Like the others, Lieutenant-Colonel Adam Hubley offered an idyllic overall description:

The situation of this place is elegant and delightful…. The valley [is] a mere garden, of an excellent rich soil, abounding with large timber of all kinds….24

Also like the others, he was shocked by the effects of the raid:

I cannot omit taking notice of the poor inhabitants of the town: two-thirds of them are widows and orphans, who, by the vile hands of the savages, have…[been] deprived some of tender husbands, some of indulgent parents, and others of affectionate friends and acquaintances, beside [being] robbed and plundered of all their furniture and clothing.

But Hubley's practiced eye saw something else, as well. Spread out before him was a newly-established military base.

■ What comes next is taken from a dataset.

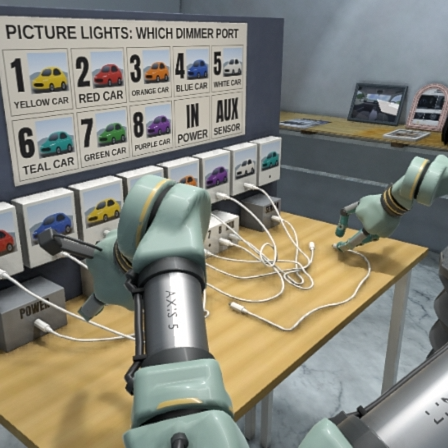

Alongside "about seventy houses, chiefly log buildings," he noted:

…there are sundry larger ones which were erected by the army for the purpose of receiving stores, &c., a large bake [house] and smoke houses.
There is likewise a small fort erected in the town, with a strong abatta around it, and a small redoubt to shelter the inhabitants in cases of an alarm.

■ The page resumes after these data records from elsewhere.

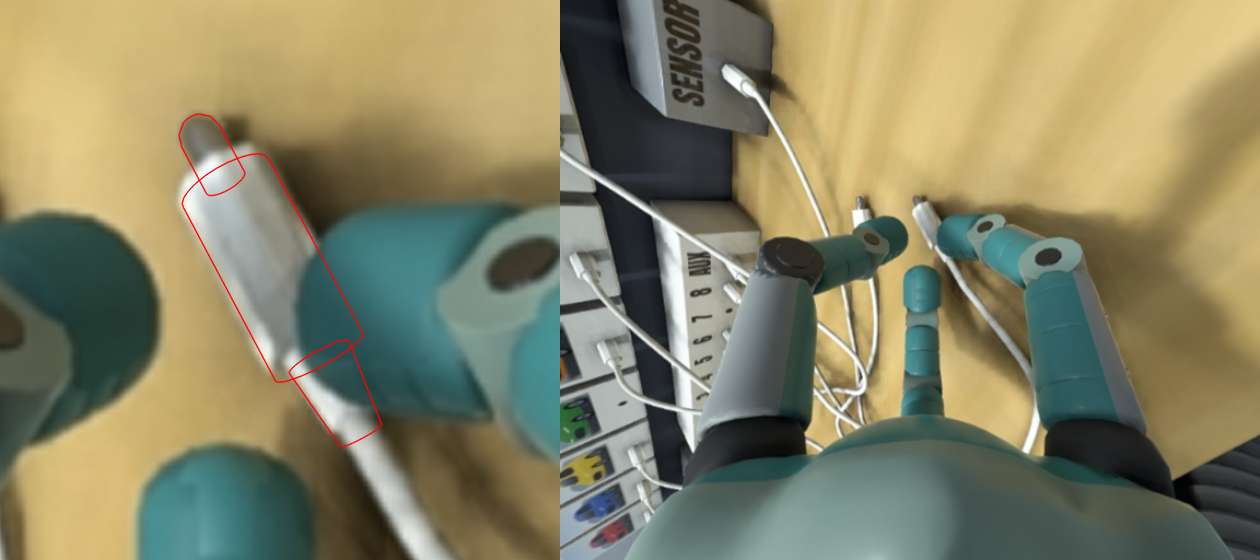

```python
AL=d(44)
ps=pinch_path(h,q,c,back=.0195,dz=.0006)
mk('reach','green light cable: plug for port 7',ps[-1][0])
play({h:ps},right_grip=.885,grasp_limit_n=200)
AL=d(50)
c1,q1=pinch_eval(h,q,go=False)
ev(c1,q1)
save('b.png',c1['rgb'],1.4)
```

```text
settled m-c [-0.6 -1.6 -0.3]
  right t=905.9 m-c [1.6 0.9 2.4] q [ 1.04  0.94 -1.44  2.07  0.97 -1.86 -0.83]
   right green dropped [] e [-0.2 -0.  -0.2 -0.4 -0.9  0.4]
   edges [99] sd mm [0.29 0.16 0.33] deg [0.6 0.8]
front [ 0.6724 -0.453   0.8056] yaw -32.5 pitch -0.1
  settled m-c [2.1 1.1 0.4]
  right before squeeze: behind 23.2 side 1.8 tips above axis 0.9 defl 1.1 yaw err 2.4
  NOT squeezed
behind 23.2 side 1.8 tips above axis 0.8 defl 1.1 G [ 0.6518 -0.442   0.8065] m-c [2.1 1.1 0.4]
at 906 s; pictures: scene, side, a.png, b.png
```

My goal for the morning of Day Four was to explore the site of the Wyoming encampment, where the Sullivan Expedition had begun in earnest and where now stood the largest city we'd be visiting on our trip. After reloading the car, Terry and I left the motel and drove down the hillside to the city center.

Our first destination was Public Square Park. There we found several markers, including one made of granite whose purpose was to establish our exact position in the global grid of the professional mapmakers. According to an inscription on its south face, our latitude was 41 degrees, 14 minutes, 40.4 seconds; according to an inscription on its east face, our longitude from Washington, DC, was 1 degree, 10 minutes, 4.6 seconds; and according to the U. S. Coast and Geodetic Survey's benchmark on its upper face, our elevation above sea level was 1934 feet:

Next we walked a block due west, to the Market Street Bridge over the Susquehanna. To my delight, I was able to scramble down the embankment—right to the water's edge.

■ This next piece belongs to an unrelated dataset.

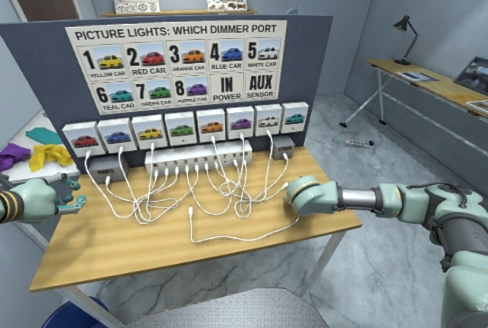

In the presence of the river itself, I felt a stronger sense of place than at the public square. The bare stones along the grassy bank bore no inscriptions. But I could read from them the river's low level and the contours of its gently curving channel.

Finally, we walked along the top of the levee until we reached a tree-filled park between the levee and River Street. There we located yet another marker in the series we had been following. "Fort Wyoming," this one proclaimed, "Mobilization Camp of Sullivan's Army [,] June 23 - July 31 [,] 1779."

From the area around the marker, Sullivan and his men had embarked on their expedition, and my goal for the rest of the day was to begin following their route. But first I wanted to make a pilgrimage to the site of the fighting during the 1778 raid. Back in the car, we crossed the bridge and made our way to US-11. Without any trouble, we located the site of Forty Fort—where the main body of American militiamen had set out—and then further along the highway we came to the tall stone monument erected years later "OVER THE BONES OF THE SLAIN."

Had the militiamen remained inside Forty Fort, their homes and farms would still have been destroyed, but few lives would have been lost. Instead the militiamen responded to what appeared to be the raiders' abrupt departure. Although they should have recognized this as a classic maneuver of Indian warfare, they left the fort in pursuit. When a small party of Indians offered modest resistance, the militiamen "routed" the party and then eagerly pressed their "advantage"—only to find themselves rushing into the trap set by the much larger main body. What ensued was a one-sided contest. In the words of Allan W. Eckert's novelistic account:

Of the twelve hundred Indians and British…only eleven lives were lost. Of the four hundred and fifty American soldiers who had marched out of Forty Fort…at least three hundred had been killed and many others wounded.

As it had in New York at Oriskany, the Revolutionary War had come—with a vengeance!—to the Pennsylvania frontier.25

After a picnic lunch, Terry and I resumed our efforts to follow the route of the Sullivan Expedition. Where US-11 joined PA-92, I parked in the shade, and we walked most of the way across the bridge. Looking upstream, we had a clear view of the water gap through which the Susquehanna enters the valley:

PA-92 then took us through the water gap and out of the metropolitan area. Sullivan and his men had actually followed the river's eastern side. But the highway—and hence the signs—followed its western side.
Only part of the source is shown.